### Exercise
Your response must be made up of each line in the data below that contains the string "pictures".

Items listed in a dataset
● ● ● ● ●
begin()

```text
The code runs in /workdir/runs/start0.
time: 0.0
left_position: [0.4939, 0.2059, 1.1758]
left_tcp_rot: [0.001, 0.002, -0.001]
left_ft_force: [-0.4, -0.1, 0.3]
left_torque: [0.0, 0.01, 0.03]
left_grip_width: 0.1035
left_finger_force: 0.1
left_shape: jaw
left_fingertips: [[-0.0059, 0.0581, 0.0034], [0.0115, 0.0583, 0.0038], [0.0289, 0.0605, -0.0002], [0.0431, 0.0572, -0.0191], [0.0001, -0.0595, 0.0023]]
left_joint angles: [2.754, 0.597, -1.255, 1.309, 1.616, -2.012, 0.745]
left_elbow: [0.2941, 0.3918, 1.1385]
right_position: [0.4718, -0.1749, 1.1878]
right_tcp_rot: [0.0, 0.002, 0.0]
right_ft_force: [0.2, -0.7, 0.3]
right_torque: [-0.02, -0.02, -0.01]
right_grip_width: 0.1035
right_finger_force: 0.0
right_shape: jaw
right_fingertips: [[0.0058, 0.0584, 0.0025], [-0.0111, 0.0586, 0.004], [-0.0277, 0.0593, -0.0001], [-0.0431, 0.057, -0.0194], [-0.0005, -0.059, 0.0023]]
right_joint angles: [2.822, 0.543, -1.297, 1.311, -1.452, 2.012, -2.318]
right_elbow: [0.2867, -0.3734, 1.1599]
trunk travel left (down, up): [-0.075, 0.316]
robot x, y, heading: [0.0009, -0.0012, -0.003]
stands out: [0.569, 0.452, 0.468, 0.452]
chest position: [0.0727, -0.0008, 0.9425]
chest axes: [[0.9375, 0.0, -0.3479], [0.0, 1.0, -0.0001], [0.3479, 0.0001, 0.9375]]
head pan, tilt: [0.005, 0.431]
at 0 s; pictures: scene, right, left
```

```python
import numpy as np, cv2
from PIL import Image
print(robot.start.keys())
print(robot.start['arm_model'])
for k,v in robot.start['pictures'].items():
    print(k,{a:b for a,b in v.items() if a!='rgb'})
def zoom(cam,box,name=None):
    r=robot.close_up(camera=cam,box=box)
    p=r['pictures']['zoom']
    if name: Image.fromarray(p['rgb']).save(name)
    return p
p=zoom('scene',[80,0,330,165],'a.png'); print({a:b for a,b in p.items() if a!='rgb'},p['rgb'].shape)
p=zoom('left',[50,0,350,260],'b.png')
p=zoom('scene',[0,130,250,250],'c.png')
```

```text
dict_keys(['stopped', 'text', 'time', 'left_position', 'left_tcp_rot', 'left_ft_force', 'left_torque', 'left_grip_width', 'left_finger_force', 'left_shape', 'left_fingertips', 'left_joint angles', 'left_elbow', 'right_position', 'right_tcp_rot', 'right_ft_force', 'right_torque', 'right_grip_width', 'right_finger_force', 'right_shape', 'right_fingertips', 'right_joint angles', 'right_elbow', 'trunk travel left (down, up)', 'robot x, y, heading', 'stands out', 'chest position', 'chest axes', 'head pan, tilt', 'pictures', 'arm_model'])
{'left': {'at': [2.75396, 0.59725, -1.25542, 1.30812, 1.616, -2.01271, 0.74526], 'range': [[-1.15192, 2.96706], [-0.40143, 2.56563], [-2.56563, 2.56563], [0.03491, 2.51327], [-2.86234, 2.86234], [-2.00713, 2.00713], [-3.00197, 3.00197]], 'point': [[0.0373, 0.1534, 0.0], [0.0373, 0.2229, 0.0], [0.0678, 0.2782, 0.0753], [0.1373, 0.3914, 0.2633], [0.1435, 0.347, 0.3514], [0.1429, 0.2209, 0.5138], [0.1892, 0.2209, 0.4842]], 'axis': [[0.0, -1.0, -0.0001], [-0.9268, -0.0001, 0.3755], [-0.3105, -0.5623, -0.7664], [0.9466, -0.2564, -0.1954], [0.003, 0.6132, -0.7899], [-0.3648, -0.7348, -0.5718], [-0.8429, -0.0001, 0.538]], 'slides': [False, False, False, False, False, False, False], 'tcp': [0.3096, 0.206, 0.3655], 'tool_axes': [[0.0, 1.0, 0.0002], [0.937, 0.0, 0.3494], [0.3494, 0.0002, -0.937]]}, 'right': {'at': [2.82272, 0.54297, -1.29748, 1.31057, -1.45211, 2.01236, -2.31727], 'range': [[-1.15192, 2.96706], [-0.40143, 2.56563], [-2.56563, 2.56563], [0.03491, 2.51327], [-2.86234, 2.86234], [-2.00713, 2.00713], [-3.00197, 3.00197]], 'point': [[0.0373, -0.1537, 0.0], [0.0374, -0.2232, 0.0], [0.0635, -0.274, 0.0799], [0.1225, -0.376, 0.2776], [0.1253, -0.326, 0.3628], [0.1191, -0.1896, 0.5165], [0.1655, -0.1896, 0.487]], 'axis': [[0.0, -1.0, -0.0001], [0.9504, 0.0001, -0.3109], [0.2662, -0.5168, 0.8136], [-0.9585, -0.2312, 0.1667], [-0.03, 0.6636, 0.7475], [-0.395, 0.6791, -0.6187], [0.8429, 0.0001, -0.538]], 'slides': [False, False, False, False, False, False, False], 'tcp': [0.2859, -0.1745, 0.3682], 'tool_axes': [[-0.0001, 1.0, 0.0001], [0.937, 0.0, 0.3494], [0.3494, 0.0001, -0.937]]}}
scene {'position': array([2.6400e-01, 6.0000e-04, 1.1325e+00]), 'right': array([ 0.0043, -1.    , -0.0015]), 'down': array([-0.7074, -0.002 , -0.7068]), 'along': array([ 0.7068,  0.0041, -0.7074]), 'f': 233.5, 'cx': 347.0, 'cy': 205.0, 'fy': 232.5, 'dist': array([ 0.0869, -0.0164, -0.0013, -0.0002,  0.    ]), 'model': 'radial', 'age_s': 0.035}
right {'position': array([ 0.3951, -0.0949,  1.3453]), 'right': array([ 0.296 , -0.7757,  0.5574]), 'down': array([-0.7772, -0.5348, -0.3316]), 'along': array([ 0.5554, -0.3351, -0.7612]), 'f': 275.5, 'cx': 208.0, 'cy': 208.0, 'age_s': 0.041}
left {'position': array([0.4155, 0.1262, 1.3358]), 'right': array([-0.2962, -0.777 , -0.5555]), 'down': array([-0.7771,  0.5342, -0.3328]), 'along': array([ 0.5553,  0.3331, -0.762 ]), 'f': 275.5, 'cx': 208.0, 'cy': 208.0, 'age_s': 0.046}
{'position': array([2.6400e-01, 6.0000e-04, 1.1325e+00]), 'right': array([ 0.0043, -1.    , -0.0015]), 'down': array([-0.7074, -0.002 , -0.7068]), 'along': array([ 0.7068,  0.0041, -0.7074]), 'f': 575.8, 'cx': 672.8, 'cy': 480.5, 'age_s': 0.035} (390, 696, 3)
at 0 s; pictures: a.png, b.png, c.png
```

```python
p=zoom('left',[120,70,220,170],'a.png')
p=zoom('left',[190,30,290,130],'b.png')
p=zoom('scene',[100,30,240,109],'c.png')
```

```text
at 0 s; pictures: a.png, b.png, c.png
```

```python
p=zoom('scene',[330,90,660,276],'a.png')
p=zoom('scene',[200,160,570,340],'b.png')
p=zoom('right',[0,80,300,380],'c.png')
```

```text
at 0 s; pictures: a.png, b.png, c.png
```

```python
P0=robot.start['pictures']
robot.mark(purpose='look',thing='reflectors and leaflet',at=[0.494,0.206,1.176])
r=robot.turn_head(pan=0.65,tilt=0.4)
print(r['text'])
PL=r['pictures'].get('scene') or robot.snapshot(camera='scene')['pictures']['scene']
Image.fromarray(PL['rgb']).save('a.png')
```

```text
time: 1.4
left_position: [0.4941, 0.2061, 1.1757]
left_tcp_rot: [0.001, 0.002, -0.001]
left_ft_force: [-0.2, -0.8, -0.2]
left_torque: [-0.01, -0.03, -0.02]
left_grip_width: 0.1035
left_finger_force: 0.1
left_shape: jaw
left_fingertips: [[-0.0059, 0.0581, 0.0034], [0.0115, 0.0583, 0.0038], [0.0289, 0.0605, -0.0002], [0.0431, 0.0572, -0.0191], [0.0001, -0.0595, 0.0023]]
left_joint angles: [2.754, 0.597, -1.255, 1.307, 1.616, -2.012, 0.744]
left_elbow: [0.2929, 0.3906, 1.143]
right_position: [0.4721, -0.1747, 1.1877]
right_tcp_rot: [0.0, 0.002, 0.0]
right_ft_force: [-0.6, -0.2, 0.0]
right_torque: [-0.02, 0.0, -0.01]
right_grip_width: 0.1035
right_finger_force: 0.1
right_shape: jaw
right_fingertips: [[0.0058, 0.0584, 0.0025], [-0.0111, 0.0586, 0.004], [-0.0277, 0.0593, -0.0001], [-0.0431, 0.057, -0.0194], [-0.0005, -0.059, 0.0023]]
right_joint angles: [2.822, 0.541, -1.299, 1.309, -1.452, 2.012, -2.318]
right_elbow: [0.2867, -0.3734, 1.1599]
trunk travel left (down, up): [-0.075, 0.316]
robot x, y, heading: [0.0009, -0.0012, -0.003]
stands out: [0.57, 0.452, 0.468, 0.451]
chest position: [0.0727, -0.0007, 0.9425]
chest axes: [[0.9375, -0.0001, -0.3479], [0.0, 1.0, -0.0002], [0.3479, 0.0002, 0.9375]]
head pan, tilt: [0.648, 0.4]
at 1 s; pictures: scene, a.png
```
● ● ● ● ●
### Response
at 0 s; pictures: scene, right, left
for k,v in robot.start['pictures'].items():
    p=r['pictures']['zoom']
dict_keys(['stopped', 'text', 'time', 'left_position', 'left_tcp_rot', 'left_ft_force', 'left_torque', 'left_grip_width', 'left_finger_force', 'left_shape', 'left_fingertips', 'left_joint angles', 'left_elbow', 'right_position', 'right_tcp_rot', 'right_ft_force', 'right_torque', 'right_grip_width', 'right_finger_force', 'right_shape', 'right_fingertips', 'right_joint angles', 'right_elbow', 'trunk travel left (down, up)', 'robot x, y, heading', 'stands out', 'chest position', 'chest axes', 'head pan, tilt', 'pictures', 'arm_model'])
at 0 s; pictures: a.png, b.png, c.png
at 0 s; pictures: a.png, b.png, c.png
at 0 s; pictures: a.png, b.png, c.png
P0=robot.start['pictures']
PL=r['pictures'].get('scene') or robot.snapshot(camera='scene')['pictures']['scene']
at 1 s; pictures: scene, a.png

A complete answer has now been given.